Exhibition
“Şahmaran” © Bêrîvan Îbîn
Foyer
opening on thursday
11.05., 5:30 pm
A collective exhibition with the artists Bêrîvan Îbîn, Melek Halici, Nima Schaper, Savo Merivani, Sarah Ama Duah, Rebecca Korang and Anna Ehrenstein with different positions on society, memory, and resistance.
Şahmaran is a mythical figure from Kurdish mythology who is half snake and half woman. Various perspectives on Şahmaran are opened and explored via documentation and visual arts. The works of Bêrîvan Îbîn are intended to negotiate their symbolic character, which is reminiscent of a politically violent practice – the “divide et impera”.
Performance
A video installation for the performance “to build to bury to remember”
The performance for the video work will take place on Sunday.
Audiocollage, Text and Sound, Sound
In the audiocollage “The cracks in the ground are filled with feathers and eyelashes and silence”, feathers are plucked and also eyelashes and silence. A place is considered. Mythological elements mix with sociological and philosophical reflections on revenge, but none of this is audible. Absent, these elements fuse with the presence of the text, which attempts a poetics of affection. What if revenge was misunderstood?
Sounddesign Nima Schaper
Text Melek Halici
Textile
In the collection “KURDISTAN IS A COLOR”, Savo Merivani works with the utilization of packaging materials and worsted yarn as an aesthetic strategy for a translation of collective emotions of persecution, grief, and memory. Through the new and equal consideration of different raw materials such as plastic, silk and wool, the artist searches for new narratives and finds forms for reflections of resistance.

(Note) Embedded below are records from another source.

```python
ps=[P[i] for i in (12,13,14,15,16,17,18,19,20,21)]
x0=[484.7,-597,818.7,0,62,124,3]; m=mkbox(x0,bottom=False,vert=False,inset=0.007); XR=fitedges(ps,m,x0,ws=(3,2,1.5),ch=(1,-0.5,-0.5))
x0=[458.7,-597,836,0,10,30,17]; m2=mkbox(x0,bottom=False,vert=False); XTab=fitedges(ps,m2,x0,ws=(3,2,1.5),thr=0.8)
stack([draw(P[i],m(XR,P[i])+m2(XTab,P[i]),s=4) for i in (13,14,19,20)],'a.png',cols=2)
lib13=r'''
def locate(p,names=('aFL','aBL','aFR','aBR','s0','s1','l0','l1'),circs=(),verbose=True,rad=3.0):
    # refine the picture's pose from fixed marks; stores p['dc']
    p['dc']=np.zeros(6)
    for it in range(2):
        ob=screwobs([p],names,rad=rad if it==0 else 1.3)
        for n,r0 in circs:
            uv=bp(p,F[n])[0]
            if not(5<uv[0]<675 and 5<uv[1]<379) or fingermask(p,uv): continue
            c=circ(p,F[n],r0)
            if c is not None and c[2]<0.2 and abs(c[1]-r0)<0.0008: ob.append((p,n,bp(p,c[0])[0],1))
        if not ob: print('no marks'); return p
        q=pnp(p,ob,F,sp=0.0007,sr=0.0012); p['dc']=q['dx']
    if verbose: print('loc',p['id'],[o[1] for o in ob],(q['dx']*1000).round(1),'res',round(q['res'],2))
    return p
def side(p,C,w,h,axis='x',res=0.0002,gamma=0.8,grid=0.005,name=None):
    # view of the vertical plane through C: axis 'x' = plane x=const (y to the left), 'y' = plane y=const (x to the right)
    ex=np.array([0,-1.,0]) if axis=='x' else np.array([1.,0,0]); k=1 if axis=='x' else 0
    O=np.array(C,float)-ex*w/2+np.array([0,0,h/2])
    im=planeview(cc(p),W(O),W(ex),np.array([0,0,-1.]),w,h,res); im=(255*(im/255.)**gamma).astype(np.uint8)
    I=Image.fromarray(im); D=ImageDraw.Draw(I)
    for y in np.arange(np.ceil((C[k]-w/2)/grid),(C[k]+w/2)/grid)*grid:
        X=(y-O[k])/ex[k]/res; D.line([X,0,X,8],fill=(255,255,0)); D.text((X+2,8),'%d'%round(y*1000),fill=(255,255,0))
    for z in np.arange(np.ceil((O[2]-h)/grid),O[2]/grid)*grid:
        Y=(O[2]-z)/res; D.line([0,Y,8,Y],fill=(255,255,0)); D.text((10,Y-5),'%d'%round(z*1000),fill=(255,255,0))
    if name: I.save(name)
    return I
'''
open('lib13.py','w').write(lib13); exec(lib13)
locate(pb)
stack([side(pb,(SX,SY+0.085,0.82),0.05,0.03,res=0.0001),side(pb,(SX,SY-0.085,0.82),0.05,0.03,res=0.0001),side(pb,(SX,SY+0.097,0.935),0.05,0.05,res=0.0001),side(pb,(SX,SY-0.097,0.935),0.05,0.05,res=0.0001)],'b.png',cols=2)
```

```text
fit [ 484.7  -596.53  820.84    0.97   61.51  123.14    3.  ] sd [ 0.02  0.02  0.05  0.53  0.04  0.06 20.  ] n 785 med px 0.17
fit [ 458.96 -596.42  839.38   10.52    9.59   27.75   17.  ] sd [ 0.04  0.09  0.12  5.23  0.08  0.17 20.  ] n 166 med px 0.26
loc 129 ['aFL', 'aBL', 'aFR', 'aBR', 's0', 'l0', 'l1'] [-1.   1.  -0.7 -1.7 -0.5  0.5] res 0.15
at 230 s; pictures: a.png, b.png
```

Rebecca Korang & Anna Ehrenstein
Car-Installation with videoprojection
Video, 10’30”, Sound, Color
For the CARPARK exhibition, Anna Ehrenstein produced the video work clans of berlin (2023), in collaboration with Rebecca Korang, which is visible as a rear projection on the windscreen of a dark blue Opel Astra. The work was located in the urban space near the America Memorial Library in Berlin and examined the occurrence and use of the term “Clan-Kriminalität (=Clan Crime)” in German media and current election campaigns. The artists unmask the targeted use of the term and discuss its potential as a neocolonial weapon to spread fear/resentment against population groups which are read as marginalized and the racialization/ethnicization of crime in Germany.